Exploration of a modified pretreatment process coupled with GC-MS/MS for determination of 18 phthalates in edible oils

Abstract

Phthalates (PAEs), which are pollutants that most easily migrate from plastic packages to edible oils, have received increasing attention. In this work, a sample preconditioning method was proposed and explored, involving a single-step extraction using a methanol and ethyl hexanoate mixed solvent, followed by clean-up with a mixed absorbent of graphitic carbon nitride (g-C₃N₄) and N-propyl ethylenediamine (PSA), for the determination of 18 PAEs in oil samples through GC-MS/MS analysis. The triazine ring structure and conjugated aromatic heterocyclic accumulation structure of g-C₃N₄ and the amino-rich structure of PSA can provide hydrogen bonds, conjugated π–π interactions, and hydrophobic effects for the removal of interferences such as organic acids, aliphatic acids, and pigments.

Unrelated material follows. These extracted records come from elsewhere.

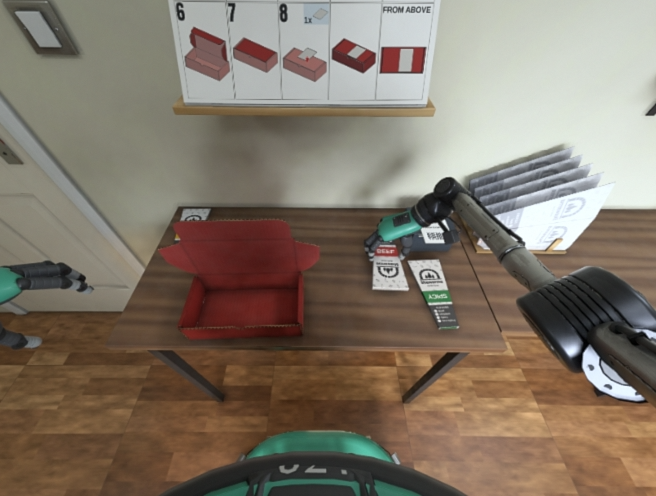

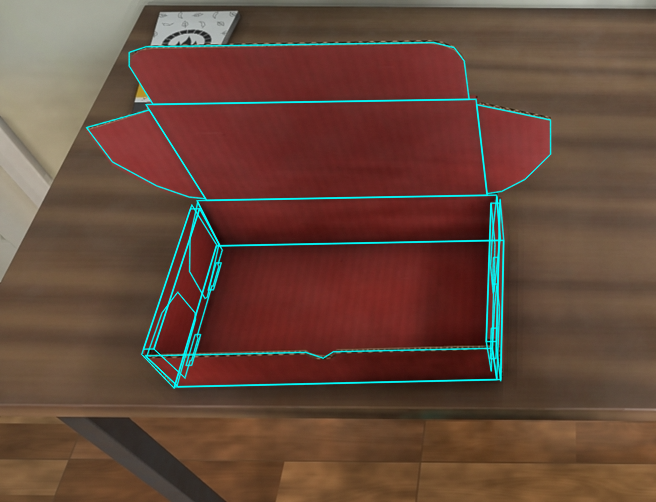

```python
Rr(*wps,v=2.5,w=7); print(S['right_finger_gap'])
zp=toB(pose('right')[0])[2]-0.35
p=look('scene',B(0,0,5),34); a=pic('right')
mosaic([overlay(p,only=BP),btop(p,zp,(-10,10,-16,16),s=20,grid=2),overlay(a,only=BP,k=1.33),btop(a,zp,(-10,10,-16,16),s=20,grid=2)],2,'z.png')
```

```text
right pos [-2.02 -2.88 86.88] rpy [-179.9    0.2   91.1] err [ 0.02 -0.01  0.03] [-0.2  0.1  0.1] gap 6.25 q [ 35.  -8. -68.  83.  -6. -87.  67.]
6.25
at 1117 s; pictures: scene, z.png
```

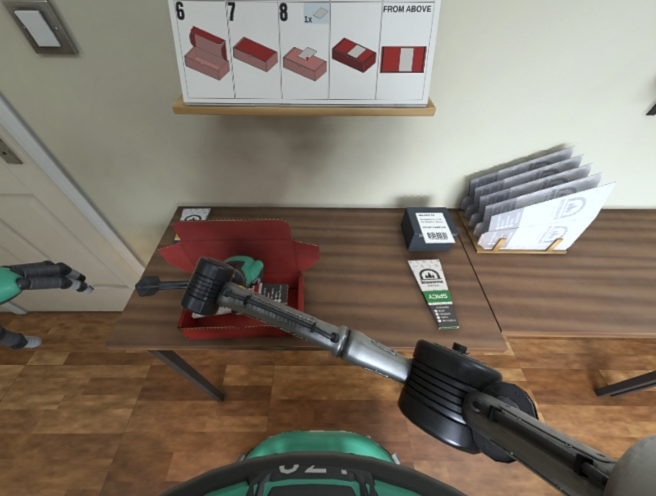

To achieve optimal analytical performance, key extraction and purification parameters that may affect the pretreatment efficiency—such as the extraction solution, its volume ratio, extraction temperature, extraction time, and the amount of the clean-up absorbent—were systematically explored and optimized. When applied to edible oil analysis, an excellent linear range from 0.2 to 8.0 mg kg⁻¹ with a preferable coefficient of determination (R² > 0.9989) and satisfactory sensitivity (LOD and LOQ ranging from 0.0002 mg kg⁻¹ to 0.08 mg kg⁻¹ and 0.0004 mg kg⁻¹ to 0.2 mg kg⁻¹, respectively) were obtained. Moreover, a relatively satisfactory recovery varying from 71.4% to 107.9% and the corresponding repeatability ranging from 0.3% to 6.8% were acquired. Furthermore, this work offers a new idea for exploring the application of novel nanocomposites in the pretreatment process.